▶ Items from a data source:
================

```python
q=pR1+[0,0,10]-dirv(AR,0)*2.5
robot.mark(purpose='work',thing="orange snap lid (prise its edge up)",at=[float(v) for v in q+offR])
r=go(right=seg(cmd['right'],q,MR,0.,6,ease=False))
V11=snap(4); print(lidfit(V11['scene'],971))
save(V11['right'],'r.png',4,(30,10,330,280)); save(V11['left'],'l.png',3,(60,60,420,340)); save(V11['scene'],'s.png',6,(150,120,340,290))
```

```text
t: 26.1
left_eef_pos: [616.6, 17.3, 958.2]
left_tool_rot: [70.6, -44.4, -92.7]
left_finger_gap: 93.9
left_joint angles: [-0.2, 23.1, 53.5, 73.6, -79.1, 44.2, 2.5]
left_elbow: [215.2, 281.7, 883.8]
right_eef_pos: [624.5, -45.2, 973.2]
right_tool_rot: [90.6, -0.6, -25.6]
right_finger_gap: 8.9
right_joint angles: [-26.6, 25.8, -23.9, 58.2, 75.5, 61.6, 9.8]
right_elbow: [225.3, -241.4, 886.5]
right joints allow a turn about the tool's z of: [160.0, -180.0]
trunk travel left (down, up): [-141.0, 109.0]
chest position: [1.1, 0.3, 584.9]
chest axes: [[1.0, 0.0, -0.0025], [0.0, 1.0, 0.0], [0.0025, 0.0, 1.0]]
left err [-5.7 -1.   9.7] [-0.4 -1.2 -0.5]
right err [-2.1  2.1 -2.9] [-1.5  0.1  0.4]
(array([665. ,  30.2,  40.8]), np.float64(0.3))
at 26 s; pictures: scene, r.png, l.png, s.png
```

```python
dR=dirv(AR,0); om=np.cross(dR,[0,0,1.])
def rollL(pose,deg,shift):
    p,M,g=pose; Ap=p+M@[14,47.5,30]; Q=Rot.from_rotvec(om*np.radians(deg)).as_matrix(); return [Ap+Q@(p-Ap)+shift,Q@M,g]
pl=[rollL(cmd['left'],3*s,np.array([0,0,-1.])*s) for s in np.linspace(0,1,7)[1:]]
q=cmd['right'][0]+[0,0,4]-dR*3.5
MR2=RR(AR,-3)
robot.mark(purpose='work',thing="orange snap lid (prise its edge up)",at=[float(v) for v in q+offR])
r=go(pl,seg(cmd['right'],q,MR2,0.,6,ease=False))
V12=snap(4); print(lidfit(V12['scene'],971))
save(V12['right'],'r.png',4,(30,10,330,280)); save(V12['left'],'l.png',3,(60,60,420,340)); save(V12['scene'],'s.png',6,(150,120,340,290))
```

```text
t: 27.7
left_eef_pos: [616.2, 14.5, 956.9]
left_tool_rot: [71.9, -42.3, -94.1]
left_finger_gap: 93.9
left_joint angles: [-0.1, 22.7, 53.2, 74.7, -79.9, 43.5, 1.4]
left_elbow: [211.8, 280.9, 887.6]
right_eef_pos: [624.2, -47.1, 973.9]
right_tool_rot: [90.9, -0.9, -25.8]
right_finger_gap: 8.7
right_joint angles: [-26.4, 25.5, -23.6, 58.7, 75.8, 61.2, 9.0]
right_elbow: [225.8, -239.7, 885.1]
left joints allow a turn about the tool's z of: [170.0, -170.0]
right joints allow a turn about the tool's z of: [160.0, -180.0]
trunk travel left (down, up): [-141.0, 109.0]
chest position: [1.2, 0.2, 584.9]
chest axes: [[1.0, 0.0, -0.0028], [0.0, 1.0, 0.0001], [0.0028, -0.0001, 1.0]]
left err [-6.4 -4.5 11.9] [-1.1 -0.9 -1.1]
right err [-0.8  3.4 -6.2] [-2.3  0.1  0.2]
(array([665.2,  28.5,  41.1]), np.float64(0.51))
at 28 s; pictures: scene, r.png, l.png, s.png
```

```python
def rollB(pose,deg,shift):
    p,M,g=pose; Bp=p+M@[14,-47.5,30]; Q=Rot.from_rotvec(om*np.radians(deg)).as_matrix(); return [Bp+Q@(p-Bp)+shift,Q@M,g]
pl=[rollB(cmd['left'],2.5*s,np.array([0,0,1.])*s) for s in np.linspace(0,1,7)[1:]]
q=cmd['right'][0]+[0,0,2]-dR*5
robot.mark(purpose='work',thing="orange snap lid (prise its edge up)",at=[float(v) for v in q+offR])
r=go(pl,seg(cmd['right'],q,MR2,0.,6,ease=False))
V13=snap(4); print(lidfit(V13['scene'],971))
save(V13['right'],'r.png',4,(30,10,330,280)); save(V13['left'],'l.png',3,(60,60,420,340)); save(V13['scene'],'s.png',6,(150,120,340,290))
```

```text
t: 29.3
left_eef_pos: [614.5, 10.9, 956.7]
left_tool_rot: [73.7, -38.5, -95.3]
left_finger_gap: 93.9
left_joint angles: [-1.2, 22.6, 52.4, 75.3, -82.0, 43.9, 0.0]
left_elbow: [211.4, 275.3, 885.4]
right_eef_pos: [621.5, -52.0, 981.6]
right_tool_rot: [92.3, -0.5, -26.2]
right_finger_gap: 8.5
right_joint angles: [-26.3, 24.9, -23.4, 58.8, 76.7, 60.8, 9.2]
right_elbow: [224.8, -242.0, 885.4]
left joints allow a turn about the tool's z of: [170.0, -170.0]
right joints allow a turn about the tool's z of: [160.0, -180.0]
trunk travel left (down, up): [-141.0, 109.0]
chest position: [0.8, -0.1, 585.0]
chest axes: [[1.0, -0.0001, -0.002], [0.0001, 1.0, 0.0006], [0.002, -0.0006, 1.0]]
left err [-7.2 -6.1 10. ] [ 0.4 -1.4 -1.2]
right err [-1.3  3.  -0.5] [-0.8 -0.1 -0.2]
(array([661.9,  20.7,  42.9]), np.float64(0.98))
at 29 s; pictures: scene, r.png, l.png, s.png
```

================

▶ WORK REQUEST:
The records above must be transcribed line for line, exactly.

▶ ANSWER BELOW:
```python
q=pR1+[0,0,10]-dirv(AR,0)*2.5
robot.mark(purpose='work',thing="orange snap lid (prise its edge up)",at=[float(v) for v in q+offR])
r=go(right=seg(cmd['right'],q,MR,0.,6,ease=False))
V11=snap(4); print(lidfit(V11['scene'],971))
save(V11['right'],'r.png',4,(30,10,330,280)); save(V11['left'],'l.png',3,(60,60,420,340)); save(V11['scene'],'s.png',6,(150,120,340,290))
```

```text
t: 26.1
left_eef_pos: [616.6, 17.3, 958.2]
left_tool_rot: [70.6, -44.4, -92.7]
left_finger_gap: 93.9
left_joint angles: [-0.2, 23.1, 53.5, 73.6, -79.1, 44.2, 2.5]
left_elbow: [215.2, 281.7, 883.8]
right_eef_pos: [624.5, -45.2, 973.2]
right_tool_rot: [90.6, -0.6, -25.6]
right_finger_gap: 8.9
right_joint angles: [-26.6, 25.8, -23.9, 58.2, 75.5, 61.6, 9.8]
right_elbow: [225.3, -241.4, 886.5]
right joints allow a turn about the tool's z of: [160.0, -180.0]
trunk travel left (down, up): [-141.0, 109.0]
chest position: [1.1, 0.3, 584.9]
chest axes: [[1.0, 0.0, -0.0025], [0.0, 1.0, 0.0], [0.0025, 0.0, 1.0]]
left err [-5.7 -1.   9.7] [-0.4 -1.2 -0.5]
right err [-2.1  2.1 -2.9] [-1.5  0.1  0.4]
(array([665. ,  30.2,  40.8]), np.float64(0.3))
at 26 s; pictures: scene, r.png, l.png, s.png
```

```python
dR=dirv(AR,0); om=np.cross(dR,[0,0,1.])
def rollL(pose,deg,shift):
    p,M,g=pose; Ap=p+M@[14,47.5,30]; Q=Rot.from_rotvec(om*np.radians(deg)).as_matrix(); return [Ap+Q@(p-Ap)+shift,Q@M,g]
pl=[rollL(cmd['left'],3*s,np.array([0,0,-1.])*s) for s in np.linspace(0,1,7)[1:]]
q=cmd['right'][0]+[0,0,4]-dR*3.5
MR2=RR(AR,-3)
robot.mark(purpose='work',thing="orange snap lid (prise its edge up)",at=[float(v) for v in q+offR])
r=go(pl,seg(cmd['right'],q,MR2,0.,6,ease=False))
V12=snap(4); print(lidfit(V12['scene'],971))
save(V12['right'],'r.png',4,(30,10,330,280)); save(V12['left'],'l.png',3,(60,60,420,340)); save(V12['scene'],'s.png',6,(150,120,340,290))
```

```text
t: 27.7
left_eef_pos: [616.2, 14.5, 956.9]
left_tool_rot: [71.9, -42.3, -94.1]
left_finger_gap: 93.9
left_joint angles: [-0.1, 22.7, 53.2, 74.7, -79.9, 43.5, 1.4]
left_elbow: [211.8, 280.9, 887.6]
right_eef_pos: [624.2, -47.1, 973.9]
right_tool_rot: [90.9, -0.9, -25.8]
right_finger_gap: 8.7
right_joint angles: [-26.4, 25.5, -23.6, 58.7, 75.8, 61.2, 9.0]
right_elbow: [225.8, -239.7, 885.1]
left joints allow a turn about the tool's z of: [170.0, -170.0]
right joints allow a turn about the tool's z of: [160.0, -180.0]
trunk travel left (down, up): [-141.0, 109.0]
chest position: [1.2, 0.2, 584.9]
chest axes: [[1.0, 0.0, -0.0028], [0.0, 1.0, 0.0001], [0.0028, -0.0001, 1.0]]
left err [-6.4 -4.5 11.9] [-1.1 -0.9 -1.1]
right err [-0.8  3.4 -6.2] [-2.3  0.1  0.2]
(array([665.2,  28.5,  41.1]), np.float64(0.51))
at 28 s; pictures: scene, r.png, l.png, s.png
```

```python
def rollB(pose,deg,shift):
    p,M,g=pose; Bp=p+M@[14,-47.5,30]; Q=Rot.from_rotvec(om*np.radians(deg)).as_matrix(); return [Bp+Q@(p-Bp)+shift,Q@M,g]
pl=[rollB(cmd['left'],2.5*s,np.array([0,0,1.])*s) for s in np.linspace(0,1,7)[1:]]
q=cmd['right'][0]+[0,0,2]-dR*5
robot.mark(purpose='work',thing="orange snap lid (prise its edge up)",at=[float(v) for v in q+offR])
r=go(pl,seg(cmd['right'],q,MR2,0.,6,ease=False))
V13=snap(4); print(lidfit(V13['scene'],971))
save(V13['right'],'r.png',4,(30,10,330,280)); save(V13['left'],'l.png',3,(60,60,420,340)); save(V13['scene'],'s.png',6,(150,120,340,290))
```

```text
t: 29.3
left_eef_pos: [614.5, 10.9, 956.7]
left_tool_rot: [73.7, -38.5, -95.3]
left_finger_gap: 93.9
left_joint angles: [-1.2, 22.6, 52.4, 75.3, -82.0, 43.9, 0.0]
left_elbow: [211.4, 275.3, 885.4]
right_eef_pos: [621.5, -52.0, 981.6]
right_tool_rot: [92.3, -0.5, -26.2]
right_finger_gap: 8.5
right_joint angles: [-26.3, 24.9, -23.4, 58.8, 76.7, 60.8, 9.2]
right_elbow: [224.8, -242.0, 885.4]
left joints allow a turn about the tool's z of: [170.0, -170.0]
right joints allow a turn about the tool's z of: [160.0, -180.0]
trunk travel left (down, up): [-141.0, 109.0]
chest position: [0.8, -0.1, 585.0]
chest axes: [[1.0, -0.0001, -0.002], [0.0001, 1.0, 0.0006], [0.002, -0.0006, 1.0]]
left err [-7.2 -6.1 10. ] [ 0.4 -1.4 -1.2]
right err [-1.3  3.  -0.5] [-0.8 -0.1 -0.2]
(array([661.9,  20.7,  42.9]), np.float64(0.98))
at 29 s; pictures: scene, r.png, l.png, s.png
```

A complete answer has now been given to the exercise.